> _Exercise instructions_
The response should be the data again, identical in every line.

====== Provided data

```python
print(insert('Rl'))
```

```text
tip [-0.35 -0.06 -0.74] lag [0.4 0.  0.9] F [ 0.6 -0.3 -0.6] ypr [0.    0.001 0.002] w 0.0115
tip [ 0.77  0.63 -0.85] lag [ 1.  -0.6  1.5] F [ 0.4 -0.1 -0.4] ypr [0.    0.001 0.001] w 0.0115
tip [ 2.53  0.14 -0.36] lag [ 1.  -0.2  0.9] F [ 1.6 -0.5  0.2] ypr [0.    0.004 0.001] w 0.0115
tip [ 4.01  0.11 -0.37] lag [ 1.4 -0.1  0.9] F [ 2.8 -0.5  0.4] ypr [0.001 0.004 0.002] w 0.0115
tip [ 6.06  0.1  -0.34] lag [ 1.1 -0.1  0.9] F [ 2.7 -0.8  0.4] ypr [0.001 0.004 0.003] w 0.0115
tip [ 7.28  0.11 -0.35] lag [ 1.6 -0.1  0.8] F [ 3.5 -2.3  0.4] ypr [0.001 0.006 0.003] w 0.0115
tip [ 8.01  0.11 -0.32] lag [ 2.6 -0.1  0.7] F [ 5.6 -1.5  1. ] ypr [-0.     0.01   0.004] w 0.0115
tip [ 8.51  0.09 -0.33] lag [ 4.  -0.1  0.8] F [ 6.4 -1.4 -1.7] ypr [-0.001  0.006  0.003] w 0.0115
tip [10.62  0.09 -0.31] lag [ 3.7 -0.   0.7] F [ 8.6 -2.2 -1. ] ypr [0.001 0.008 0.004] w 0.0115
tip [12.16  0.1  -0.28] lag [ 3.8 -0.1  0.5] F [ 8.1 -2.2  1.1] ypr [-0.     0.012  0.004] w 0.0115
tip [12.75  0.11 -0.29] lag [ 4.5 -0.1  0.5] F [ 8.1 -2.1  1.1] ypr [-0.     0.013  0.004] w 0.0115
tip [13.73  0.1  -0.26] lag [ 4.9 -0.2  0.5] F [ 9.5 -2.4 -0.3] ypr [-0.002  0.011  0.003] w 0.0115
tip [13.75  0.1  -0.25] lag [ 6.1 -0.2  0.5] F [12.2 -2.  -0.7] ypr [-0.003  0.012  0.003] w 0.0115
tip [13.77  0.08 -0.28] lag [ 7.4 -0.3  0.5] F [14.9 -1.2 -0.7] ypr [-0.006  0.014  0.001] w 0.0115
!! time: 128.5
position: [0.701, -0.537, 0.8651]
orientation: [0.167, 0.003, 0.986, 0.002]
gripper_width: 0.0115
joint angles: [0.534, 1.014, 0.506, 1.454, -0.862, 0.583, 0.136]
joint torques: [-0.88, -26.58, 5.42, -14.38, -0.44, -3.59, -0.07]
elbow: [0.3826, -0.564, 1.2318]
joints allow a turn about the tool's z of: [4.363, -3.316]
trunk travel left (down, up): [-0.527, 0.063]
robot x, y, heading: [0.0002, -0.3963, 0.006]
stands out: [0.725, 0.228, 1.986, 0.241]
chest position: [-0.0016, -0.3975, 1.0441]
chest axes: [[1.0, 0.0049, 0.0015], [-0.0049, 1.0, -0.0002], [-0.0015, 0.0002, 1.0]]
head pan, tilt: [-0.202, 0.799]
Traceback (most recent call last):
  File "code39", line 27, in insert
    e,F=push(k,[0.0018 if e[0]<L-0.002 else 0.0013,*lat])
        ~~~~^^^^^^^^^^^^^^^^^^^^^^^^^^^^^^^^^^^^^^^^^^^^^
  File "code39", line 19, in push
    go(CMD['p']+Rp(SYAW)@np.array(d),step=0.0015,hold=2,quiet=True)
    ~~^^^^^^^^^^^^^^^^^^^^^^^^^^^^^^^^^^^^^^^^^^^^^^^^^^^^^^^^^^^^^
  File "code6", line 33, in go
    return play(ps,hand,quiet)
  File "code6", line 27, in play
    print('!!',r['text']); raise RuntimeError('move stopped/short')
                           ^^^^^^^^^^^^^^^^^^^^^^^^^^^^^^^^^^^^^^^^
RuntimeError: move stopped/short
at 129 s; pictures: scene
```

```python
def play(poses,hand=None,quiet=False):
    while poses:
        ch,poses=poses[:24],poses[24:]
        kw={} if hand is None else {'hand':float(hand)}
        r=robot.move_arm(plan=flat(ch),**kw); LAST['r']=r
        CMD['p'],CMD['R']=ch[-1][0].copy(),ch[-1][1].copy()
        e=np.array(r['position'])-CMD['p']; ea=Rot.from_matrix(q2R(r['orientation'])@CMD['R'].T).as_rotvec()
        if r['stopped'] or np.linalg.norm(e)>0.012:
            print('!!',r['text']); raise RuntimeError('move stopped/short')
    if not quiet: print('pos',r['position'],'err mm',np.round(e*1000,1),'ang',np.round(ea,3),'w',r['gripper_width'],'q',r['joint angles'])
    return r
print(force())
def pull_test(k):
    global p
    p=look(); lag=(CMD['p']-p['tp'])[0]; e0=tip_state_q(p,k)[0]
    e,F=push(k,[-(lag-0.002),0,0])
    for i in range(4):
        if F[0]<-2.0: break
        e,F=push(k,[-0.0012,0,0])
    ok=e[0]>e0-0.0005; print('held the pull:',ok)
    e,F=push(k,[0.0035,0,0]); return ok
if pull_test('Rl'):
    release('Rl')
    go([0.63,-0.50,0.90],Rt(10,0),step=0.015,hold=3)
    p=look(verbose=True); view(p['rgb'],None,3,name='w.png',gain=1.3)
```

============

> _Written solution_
```python
print(insert('Rl'))
```

```text
tip [-0.35 -0.06 -0.74] lag [0.4 0.  0.9] F [ 0.6 -0.3 -0.6] ypr [0.    0.001 0.002] w 0.0115
tip [ 0.77  0.63 -0.85] lag [ 1.  -0.6  1.5] F [ 0.4 -0.1 -0.4] ypr [0.    0.001 0.001] w 0.0115
tip [ 2.53  0.14 -0.36] lag [ 1.  -0.2  0.9] F [ 1.6 -0.5  0.2] ypr [0.    0.004 0.001] w 0.0115
tip [ 4.01  0.11 -0.37] lag [ 1.4 -0.1  0.9] F [ 2.8 -0.5  0.4] ypr [0.001 0.004 0.002] w 0.0115
tip [ 6.06  0.1  -0.34] lag [ 1.1 -0.1  0.9] F [ 2.7 -0.8  0.4] ypr [0.001 0.004 0.003] w 0.0115
tip [ 7.28  0.11 -0.35] lag [ 1.6 -0.1  0.8] F [ 3.5 -2.3  0.4] ypr [0.001 0.006 0.003] w 0.0115
tip [ 8.01  0.11 -0.32] lag [ 2.6 -0.1  0.7] F [ 5.6 -1.5  1. ] ypr [-0.     0.01   0.004] w 0.0115
tip [ 8.51  0.09 -0.33] lag [ 4.  -0.1  0.8] F [ 6.4 -1.4 -1.7] ypr [-0.001  0.006  0.003] w 0.0115
tip [10.62  0.09 -0.31] lag [ 3.7 -0.   0.7] F [ 8.6 -2.2 -1. ] ypr [0.001 0.008 0.004] w 0.0115
tip [12.16  0.1  -0.28] lag [ 3.8 -0.1  0.5] F [ 8.1 -2.2  1.1] ypr [-0.     0.012  0.004] w 0.0115
tip [12.75  0.11 -0.29] lag [ 4.5 -0.1  0.5] F [ 8.1 -2.1  1.1] ypr [-0.     0.013  0.004] w 0.0115
tip [13.73  0.1  -0.26] lag [ 4.9 -0.2  0.5] F [ 9.5 -2.4 -0.3] ypr [-0.002  0.011  0.003] w 0.0115
tip [13.75  0.1  -0.25] lag [ 6.1 -0.2  0.5] F [12.2 -2.  -0.7] ypr [-0.003  0.012  0.003] w 0.0115
tip [13.77  0.08 -0.28] lag [ 7.4 -0.3  0.5] F [14.9 -1.2 -0.7] ypr [-0.006  0.014  0.001] w 0.0115
!! time: 128.5
position: [0.701, -0.537, 0.8651]
orientation: [0.167, 0.003, 0.986, 0.002]
gripper_width: 0.0115
joint angles: [0.534, 1.014, 0.506, 1.454, -0.862, 0.583, 0.136]
joint torques: [-0.88, -26.58, 5.42, -14.38, -0.44, -3.59, -0.07]
elbow: [0.3826, -0.564, 1.2318]
joints allow a turn about the tool's z of: [4.363, -3.316]
trunk travel left (down, up): [-0.527, 0.063]
robot x, y, heading: [0.0002, -0.3963, 0.006]
stands out: [0.725, 0.228, 1.986, 0.241]
chest position: [-0.0016, -0.3975, 1.0441]
chest axes: [[1.0, 0.0049, 0.0015], [-0.0049, 1.0, -0.0002], [-0.0015, 0.0002, 1.0]]
head pan, tilt: [-0.202, 0.799]
Traceback (most recent call last):
  File "code39", line 27, in insert
    e,F=push(k,[0.0018 if e[0]<L-0.002 else 0.0013,*lat])
        ~~~~^^^^^^^^^^^^^^^^^^^^^^^^^^^^^^^^^^^^^^^^^^^^^
  File "code39", line 19, in push
    go(CMD['p']+Rp(SYAW)@np.array(d),step=0.0015,hold=2,quiet=True)
    ~~^^^^^^^^^^^^^^^^^^^^^^^^^^^^^^^^^^^^^^^^^^^^^^^^^^^^^^^^^^^^^
  File "code6", line 33, in go
    return play(ps,hand,quiet)
  File "code6", line 27, in play
    print('!!',r['text']); raise RuntimeError('move stopped/short')
                           ^^^^^^^^^^^^^^^^^^^^^^^^^^^^^^^^^^^^^^^^
RuntimeError: move stopped/short
at 129 s; pictures: scene
```

```python
def play(poses,hand=None,quiet=False):
    while poses:
        ch,poses=poses[:24],poses[24:]
        kw={} if hand is None else {'hand':float(hand)}
        r=robot.move_arm(plan=flat(ch),**kw); LAST['r']=r
        CMD['p'],CMD['R']=ch[-1][0].copy(),ch[-1][1].copy()
        e=np.array(r['position'])-CMD['p']; ea=Rot.from_matrix(q2R(r['orientation'])@CMD['R'].T).as_rotvec()
        if r['stopped'] or np.linalg.norm(e)>0.012:
            print('!!',r['text']); raise RuntimeError('move stopped/short')
    if not quiet: print('pos',r['position'],'err mm',np.round(e*1000,1),'ang',np.round(ea,3),'w',r['gripper_width'],'q',r['joint angles'])
    return r
print(force())
def pull_test(k):
    global p
    p=look(); lag=(CMD['p']-p['tp'])[0]; e0=tip_state_q(p,k)[0]
    e,F=push(k,[-(lag-0.002),0,0])
    for i in range(4):
        if F[0]<-2.0: break
        e,F=push(k,[-0.0012,0,0])
    ok=e[0]>e0-0.0005; print('held the pull:',ok)
    e,F=push(k,[0.0035,0,0]); return ok
if pull_test('Rl'):
    release('Rl')
    go([0.63,-0.50,0.90],Rt(10,0),step=0.015,hold=3)
    p=look(verbose=True); view(p['rgb'],None,3,name='w.png',gain=1.3)
```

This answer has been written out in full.